= Andosini =

Ancient people of the Pyrenees

The Andosini (Greek: Andosinoi, Ἀνδοσίνους) were an ancient people of the southern Pyrenees. They are known almost entirely from a single sentence of Polybius, who reports that Hannibal subdued them in 218 BC during his crossing from the Ebro to the mountains at the start of the Second Punic War.

== Name ==
There are named as Andosinoi (Ἀνδοσίνους) by Polybius, who lists them among the peoples subdued by Hannibal on the march to the Pyrenees. Livy, whose version of the same campaign is the other main account of the events, leaves them out and names the Ausetani and Lacetani in their place.

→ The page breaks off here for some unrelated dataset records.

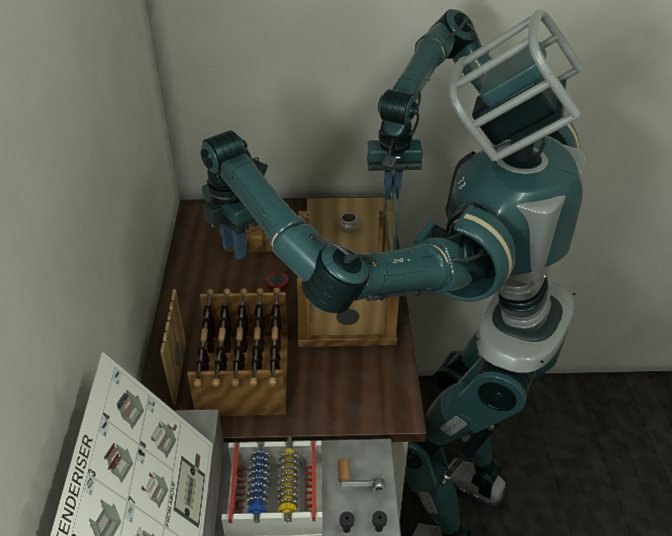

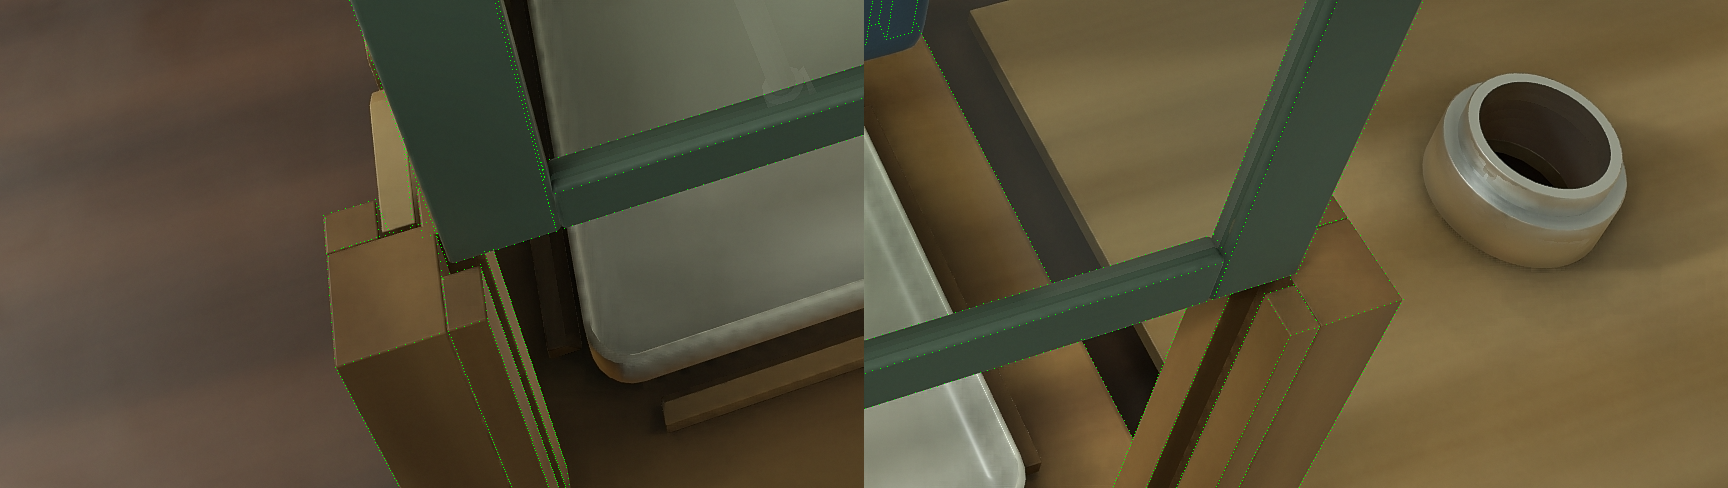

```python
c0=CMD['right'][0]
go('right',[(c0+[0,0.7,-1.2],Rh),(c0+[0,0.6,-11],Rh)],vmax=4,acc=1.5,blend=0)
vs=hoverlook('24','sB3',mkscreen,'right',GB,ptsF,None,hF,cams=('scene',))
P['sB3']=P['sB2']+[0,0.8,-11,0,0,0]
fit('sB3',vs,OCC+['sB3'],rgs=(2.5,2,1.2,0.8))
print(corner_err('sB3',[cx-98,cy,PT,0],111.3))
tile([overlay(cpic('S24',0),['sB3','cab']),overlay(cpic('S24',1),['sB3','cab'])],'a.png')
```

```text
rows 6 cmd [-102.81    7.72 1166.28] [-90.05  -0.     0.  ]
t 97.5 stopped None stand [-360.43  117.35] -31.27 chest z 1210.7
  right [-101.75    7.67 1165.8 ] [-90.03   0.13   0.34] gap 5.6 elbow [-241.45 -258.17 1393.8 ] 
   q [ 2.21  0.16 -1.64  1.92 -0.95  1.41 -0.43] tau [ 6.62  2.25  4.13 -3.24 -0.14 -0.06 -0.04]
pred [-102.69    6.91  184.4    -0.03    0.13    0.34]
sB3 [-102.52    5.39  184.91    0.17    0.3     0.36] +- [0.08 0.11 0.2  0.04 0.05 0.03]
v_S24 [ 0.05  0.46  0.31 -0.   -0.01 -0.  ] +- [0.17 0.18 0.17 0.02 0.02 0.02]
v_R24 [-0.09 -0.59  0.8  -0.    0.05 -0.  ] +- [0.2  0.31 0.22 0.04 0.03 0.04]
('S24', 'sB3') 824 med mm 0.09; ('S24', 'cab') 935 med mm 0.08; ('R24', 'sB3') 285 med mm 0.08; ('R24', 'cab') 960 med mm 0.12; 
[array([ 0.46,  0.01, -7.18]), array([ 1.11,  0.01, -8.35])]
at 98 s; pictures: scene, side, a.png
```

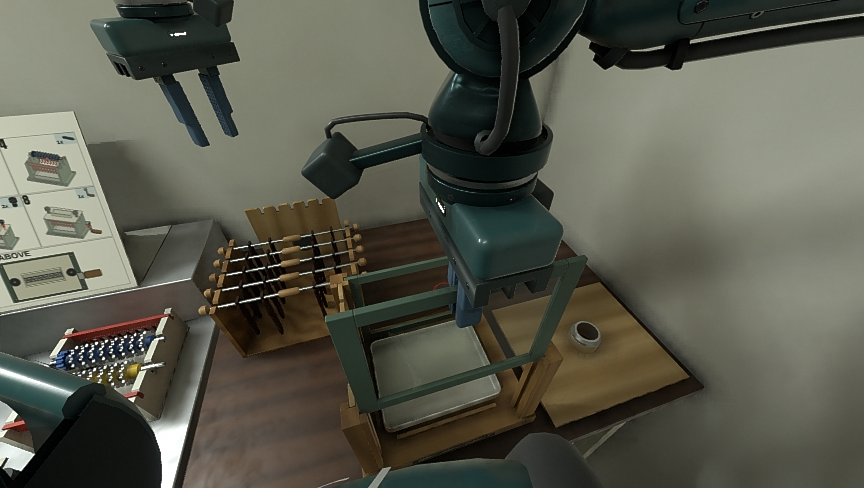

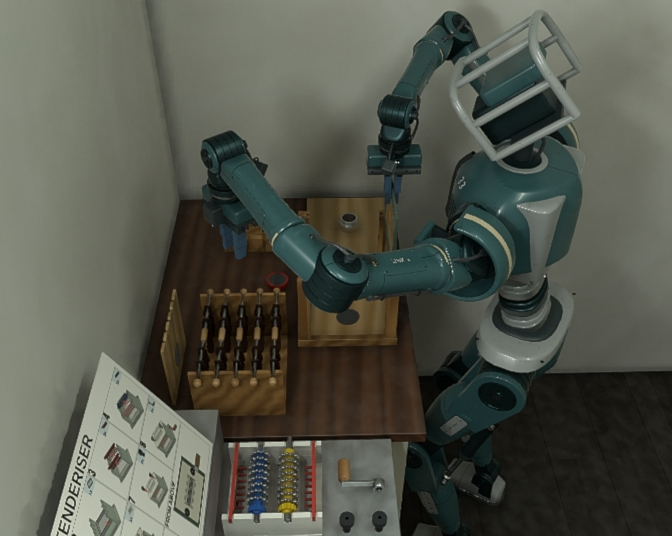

The name is most likely not Celtic. Its first element, Andos- (also Andoss-), is well attested in the Aquitanian personal names of the Comminges, among them Andossus, Andossic and Andosinus. Joaquín Gorrochategui compares the ethnonym Andosini with the Aquitanian personal name Andosinus, a derivative of Andoss-.

== Geography ==
The Andosini lived on the southern side of the Pyrenees. Christian Rico places them in the small valleys of the Valira, which drains into the Segre, in the area of present-day Andorra. Falileyev locates them more generally in the central Pyrenees, on the Spanish side. Their nearest neighbours were the Airenosi of the upper Segre to the south and the Cerretani of the Cerdanya to the east.

== History ==
In 218 BC, at the start of the Second Punic War, Hannibal led his army from New Carthage towards Italy. After crossing the Ebro he reduced the peoples between the river and the Pyrenees, listed by Polybius as the Ilergetes, the Bargusii, the Airenosi and the Andosini. The fighting was heavy: by Polybius's figures an army that set out with 90,000 foot and 12,000 horse had been reduced to 50,000 foot and 9,000 horse by the time it reached the passes.

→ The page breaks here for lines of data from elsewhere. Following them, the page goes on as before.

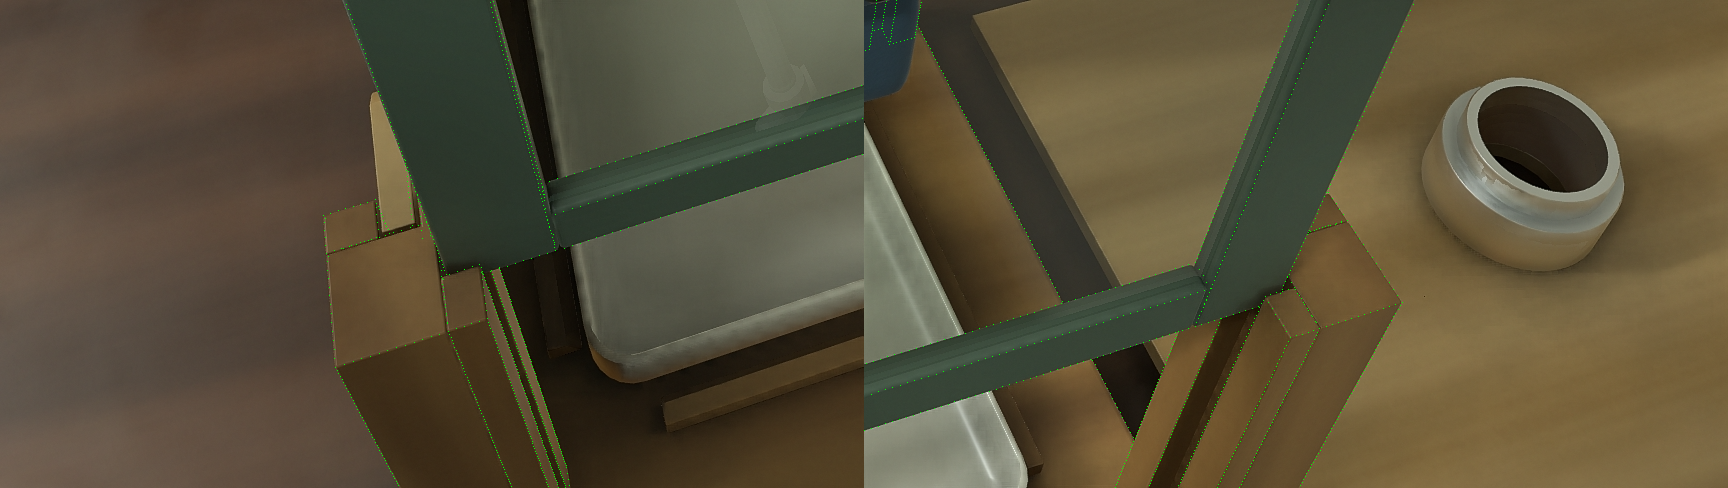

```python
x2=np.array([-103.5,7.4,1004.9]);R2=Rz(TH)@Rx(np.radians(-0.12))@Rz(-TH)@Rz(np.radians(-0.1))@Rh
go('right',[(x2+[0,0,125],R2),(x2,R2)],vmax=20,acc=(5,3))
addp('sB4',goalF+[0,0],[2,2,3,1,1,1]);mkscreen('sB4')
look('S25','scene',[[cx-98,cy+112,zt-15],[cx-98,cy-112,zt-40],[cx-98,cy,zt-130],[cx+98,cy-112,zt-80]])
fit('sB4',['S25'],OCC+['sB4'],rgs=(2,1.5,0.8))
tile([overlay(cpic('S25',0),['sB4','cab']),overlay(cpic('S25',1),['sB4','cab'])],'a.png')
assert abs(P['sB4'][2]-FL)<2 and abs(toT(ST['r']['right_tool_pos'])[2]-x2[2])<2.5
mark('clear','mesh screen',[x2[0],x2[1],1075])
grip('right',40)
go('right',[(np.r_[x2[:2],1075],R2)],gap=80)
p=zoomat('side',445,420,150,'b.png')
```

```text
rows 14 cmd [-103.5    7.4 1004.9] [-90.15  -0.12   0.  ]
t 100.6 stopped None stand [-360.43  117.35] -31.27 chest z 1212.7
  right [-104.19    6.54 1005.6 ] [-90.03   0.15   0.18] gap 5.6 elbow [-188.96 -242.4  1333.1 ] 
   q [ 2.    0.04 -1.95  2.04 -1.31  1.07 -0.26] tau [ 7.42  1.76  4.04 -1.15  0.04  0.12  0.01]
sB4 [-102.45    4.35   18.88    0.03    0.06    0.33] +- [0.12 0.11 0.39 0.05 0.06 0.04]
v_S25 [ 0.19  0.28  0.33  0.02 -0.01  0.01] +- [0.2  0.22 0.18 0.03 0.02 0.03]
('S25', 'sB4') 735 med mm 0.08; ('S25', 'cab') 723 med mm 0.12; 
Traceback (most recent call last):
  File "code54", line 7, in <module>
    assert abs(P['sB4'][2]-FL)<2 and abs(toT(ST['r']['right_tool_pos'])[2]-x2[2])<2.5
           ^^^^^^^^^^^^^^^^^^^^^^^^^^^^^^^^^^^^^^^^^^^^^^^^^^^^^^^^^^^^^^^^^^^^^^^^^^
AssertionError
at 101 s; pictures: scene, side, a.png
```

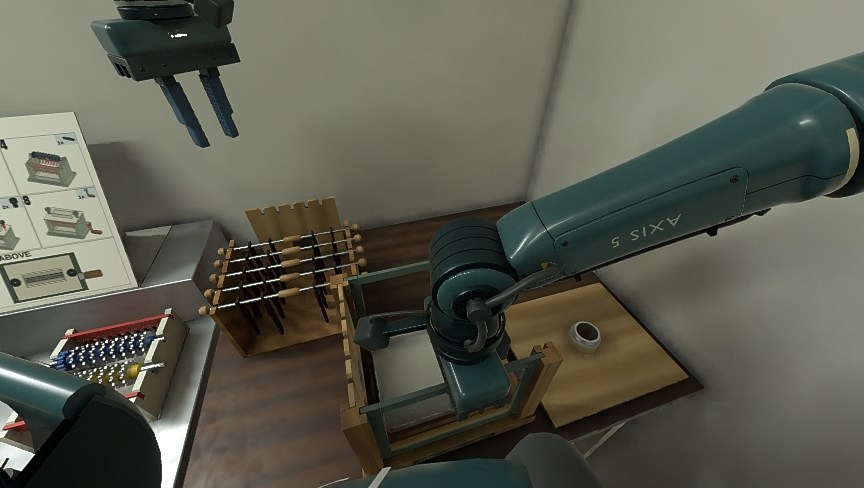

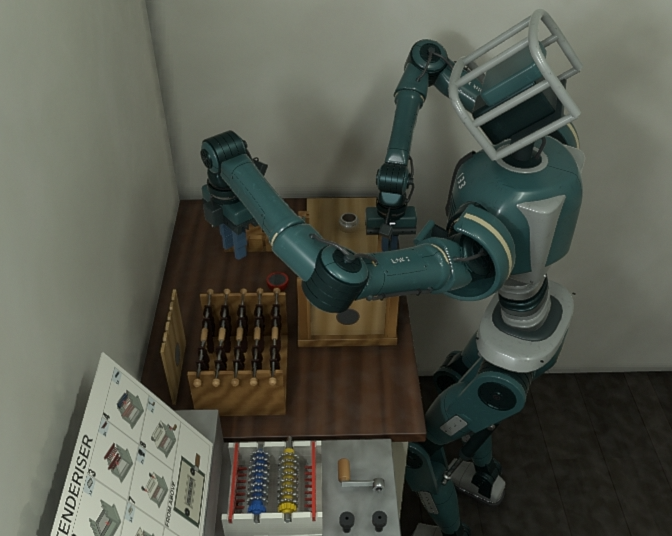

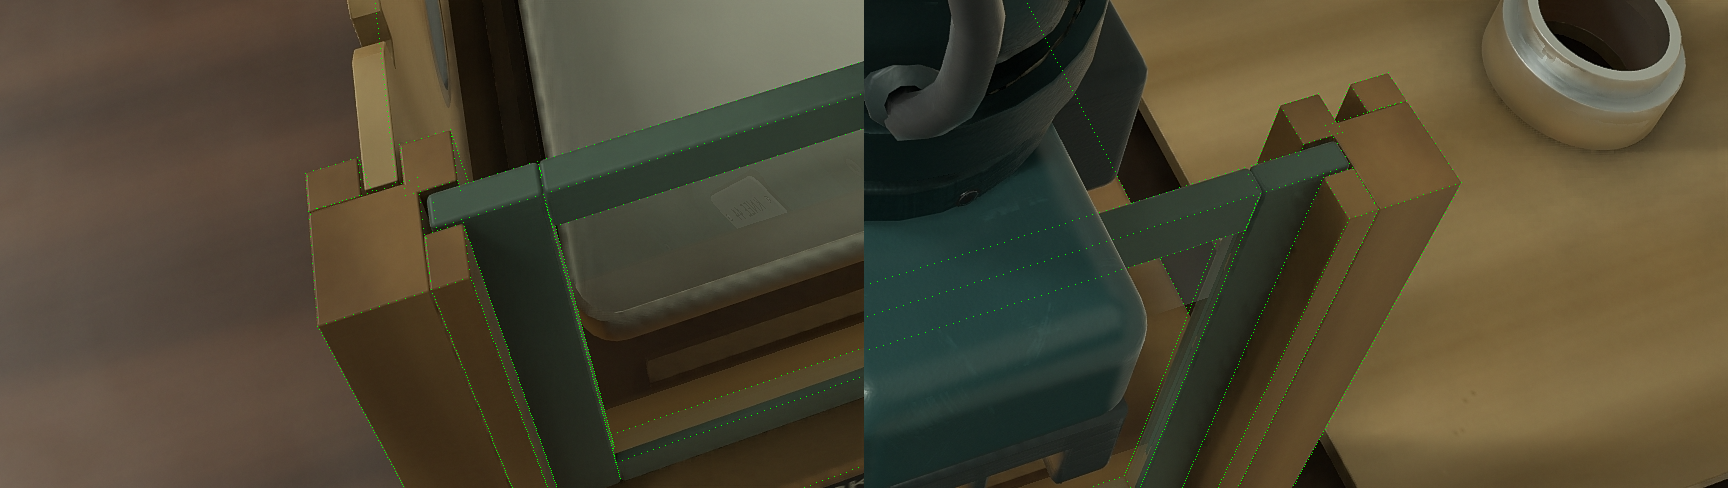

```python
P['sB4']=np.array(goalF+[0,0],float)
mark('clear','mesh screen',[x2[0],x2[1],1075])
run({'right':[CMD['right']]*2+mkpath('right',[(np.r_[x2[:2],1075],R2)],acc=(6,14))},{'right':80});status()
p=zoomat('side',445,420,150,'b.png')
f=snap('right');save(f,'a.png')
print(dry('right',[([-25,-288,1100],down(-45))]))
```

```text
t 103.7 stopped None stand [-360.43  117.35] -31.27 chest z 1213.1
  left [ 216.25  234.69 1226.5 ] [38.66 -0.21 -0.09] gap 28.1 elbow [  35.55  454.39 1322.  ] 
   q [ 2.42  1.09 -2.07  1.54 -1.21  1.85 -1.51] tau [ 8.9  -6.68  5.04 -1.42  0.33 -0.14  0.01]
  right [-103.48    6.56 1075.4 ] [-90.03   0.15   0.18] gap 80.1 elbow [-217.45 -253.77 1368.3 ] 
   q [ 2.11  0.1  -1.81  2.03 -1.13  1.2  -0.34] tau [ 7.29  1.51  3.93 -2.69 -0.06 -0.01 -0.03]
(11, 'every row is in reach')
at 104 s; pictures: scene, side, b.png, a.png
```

The two main sources do not agree on this stretch of the march. Where Polybius has the Airenosi and Andosini, Livy names the Ausetani and Lacetani and says nothing of the two mountain peoples. The discrepancy is explained in different ways. Pere Bosch-Gimpera held that Livy had confused the Ausetani with the Andosini, while Francisco Beltrán Lloris argued that Livy had conflated two distinct episodes of the campaign. Rico instead proposes that Hannibal split his army, one column moving up the upper Segre past the Andosini while another took a more easterly route.